The cyclohexyl analog (6c) also displayed substrate activity, albeit, attenuated. This suggests that the added aromaticity of our compounds was beneficial for substrate activity. An alternative explanation could lie in the differences in flexibility and/or structure between the two motifs and the product release of the prenylated peptide. In order for product release from the enzyme, the isoprenoid group must rotate into an exit grove of the enzyme followed by the binding of a new molecule of the pyrophosphate analog. The cyclohexyl motif is a much more flexible and non-planar group as opposed to the phenyl group which is much more rigid and planar. Therefore, it can be speculated that the lack of planarity of the cycohexyl group hinders it binding to the enzyme and/or ability to shift into the exit grove of the enzyme.

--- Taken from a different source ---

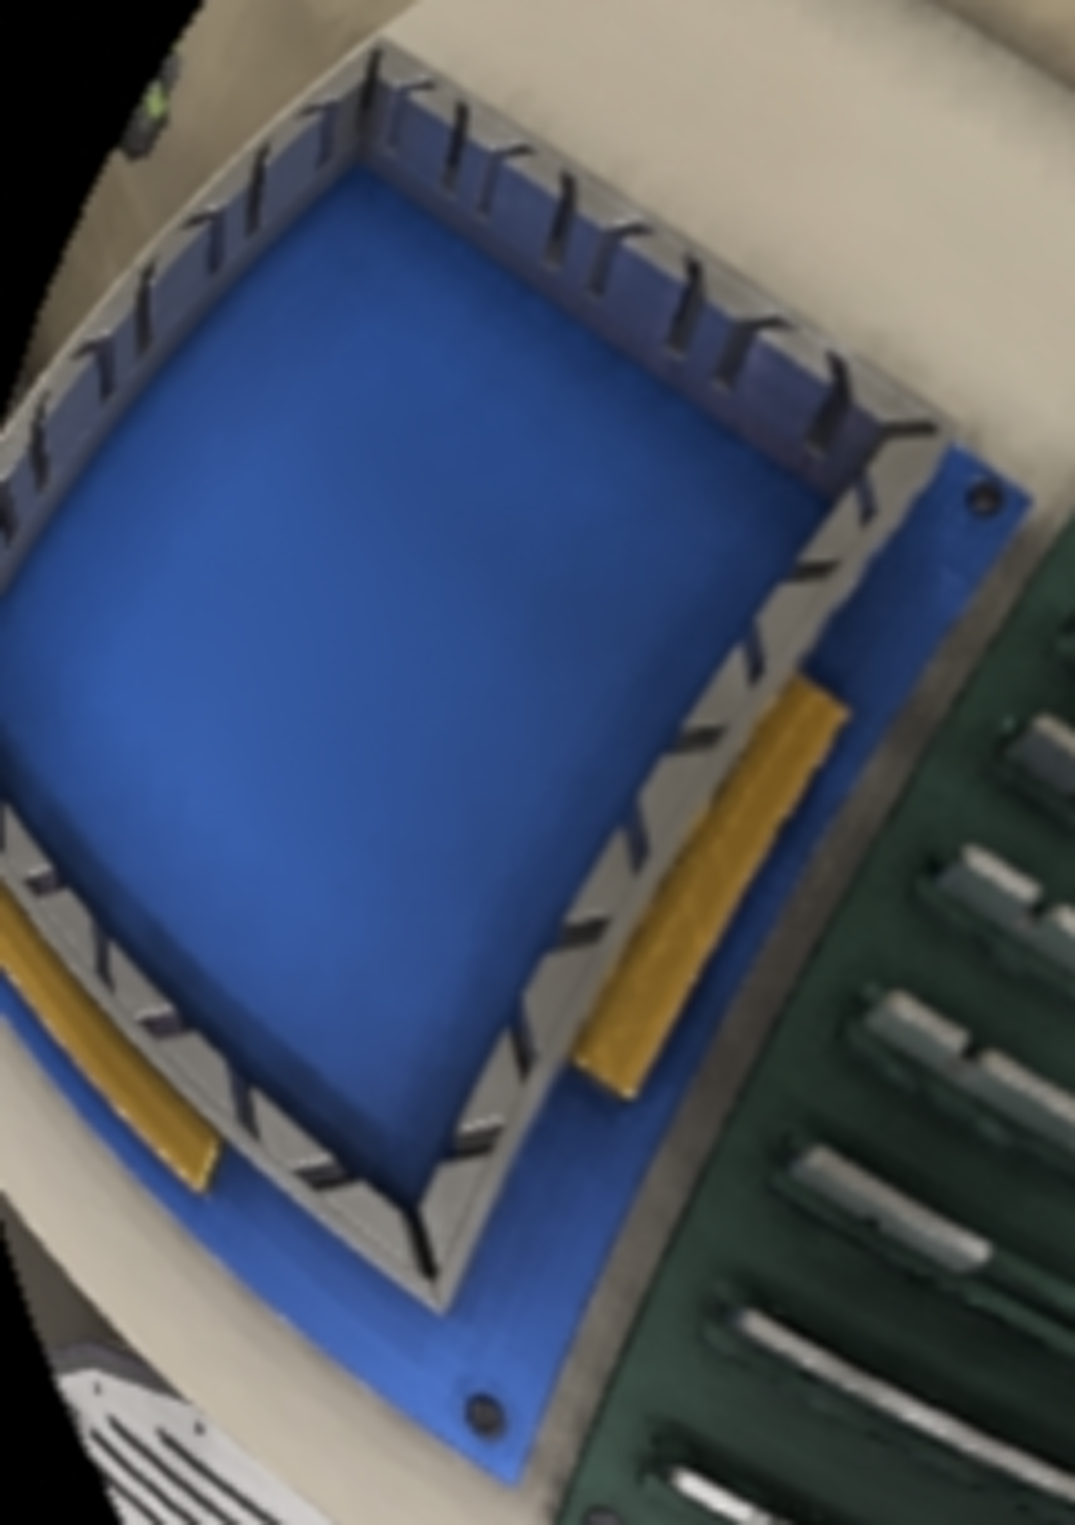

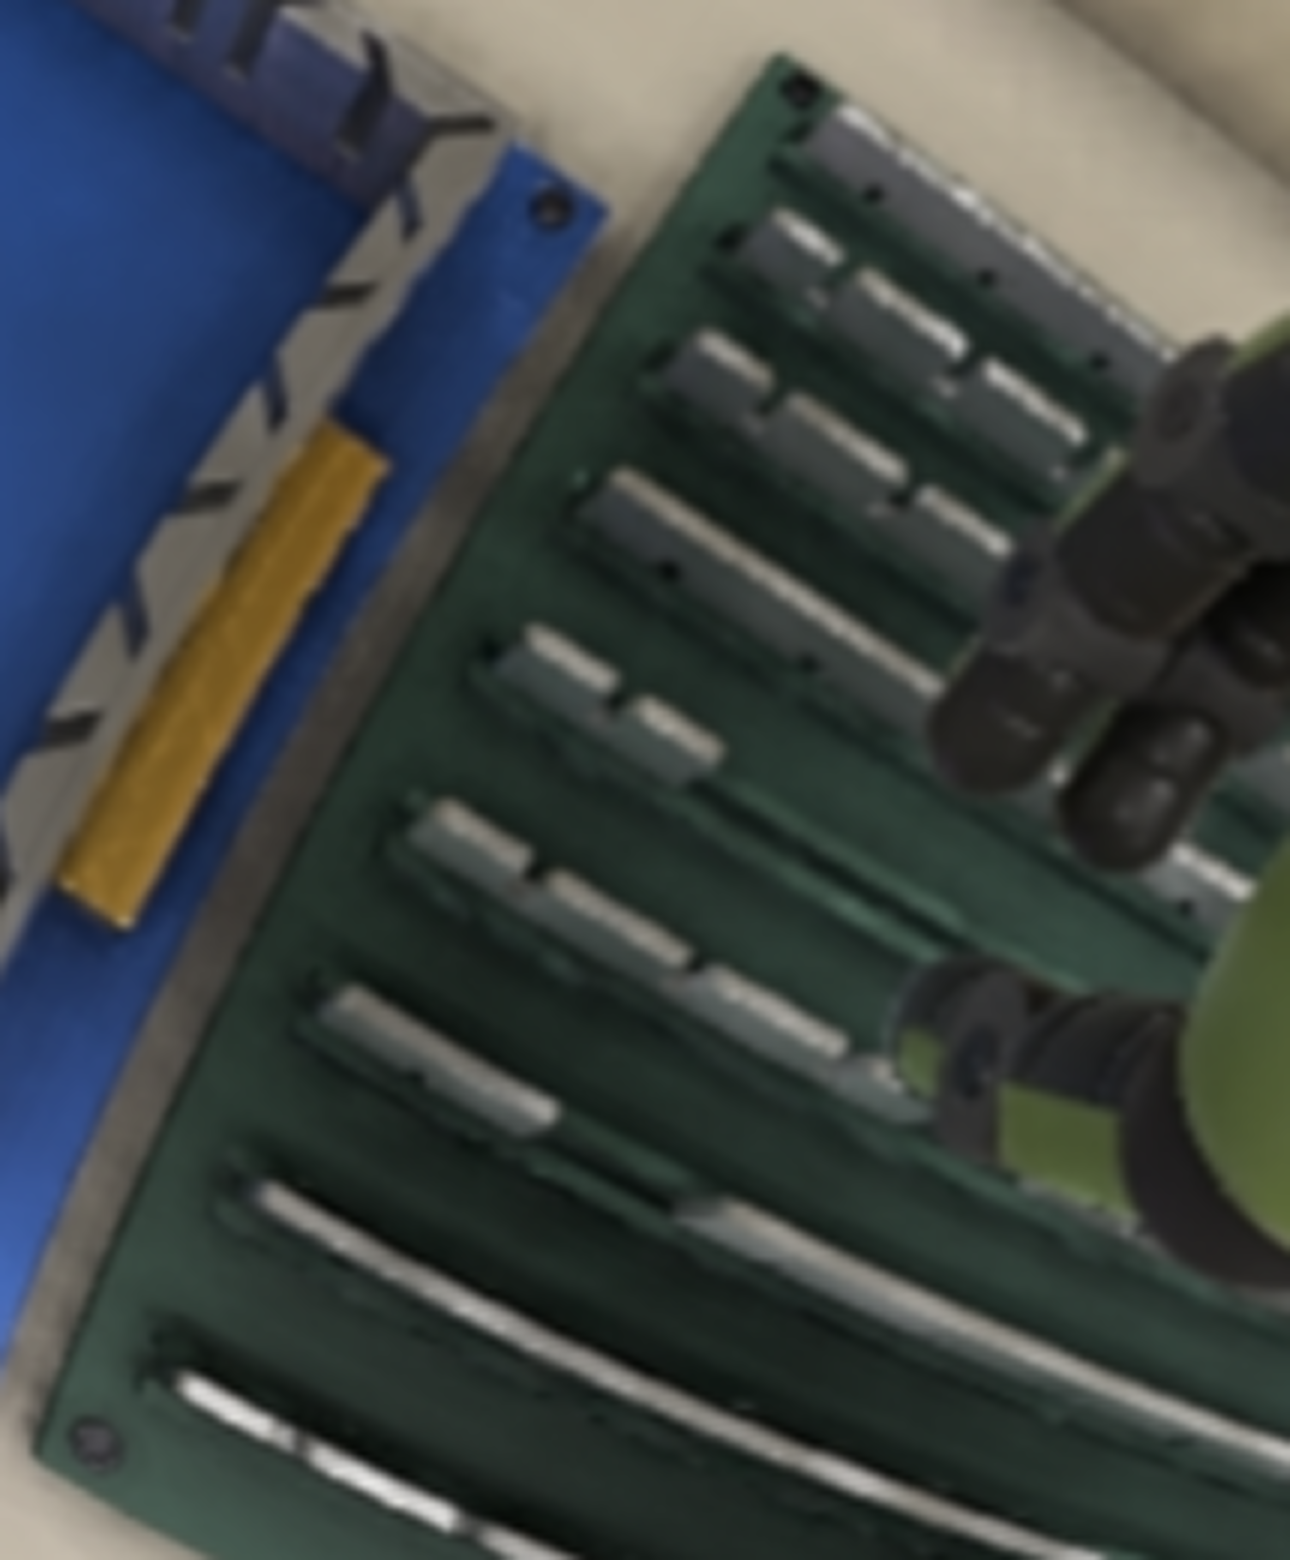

This work served as a preliminary study of the isoprene requirements and their effect on GGTase-I activity. Previously, similar analogs were utilized to investigate protein farnesylation; however, those compounds took advantage of amine and ether linkages to install the terminal aryl-motif. Our goal was to synthesize compounds containing completely carbon backbones while simultaneously incorporating an aryl-motif. A library of aryl-modified GGPP compounds was synthesized and evaluated as co-substrates with dansyl-GCVLL in a fluorescence-based assay. Interestingly, the majority of our compounds displayed in vitro biochemical activity and provided us with interesting insights into GGTase-I isoprene binding and catalysis which potentially will aid researchers in the development of chemical probes to investigate protein prenylation.

Scheme 1.

Synthesis of Aryl-Modified GGPP analogs. (a) i. DHP, PPTS, DCM; ii. SeO₂, t-BuOOH, salicylic acid, DCM; iii. NaBH₄, EtOH (37% - 3 steps); (b) DIEA, (EtO)₂POCl, Et₂O (74%); (c) R-MgX, THF, 22 hr; (d) PPTS, EtOH, 70°C; (e) NCS, DMS, DCM, 2.5 hr.; (f) (NBu₄)₃HP₂O₇, ACN, 3 hr.

Scheme 2.

Synthesis of “TAB” pyrophosphate. (a) Me₃Al, Cp₂ZrCl₂, DCM, 0°C, 18 hr then (CH₂O)_n, 3hr (83%); (b) PPTS, DHP, DCM (79%); (c) i. TMS-propyne, n-BuLi, THF, −78°C; ii. K₂CO₃, MeOH, 12 hr (36% - 2 Steps); (d) NaN₃, CuSO₄·5H₂O, Sodium ascorbate, DMF, 55°C (20%); (e) PPTS, EtOH, 70°C (85%); (f) MsCl, DMAP, DCM, 2.5 hrs; (g) (NBu₄)₃HP₂O₇, ACN, 3 hr (89%).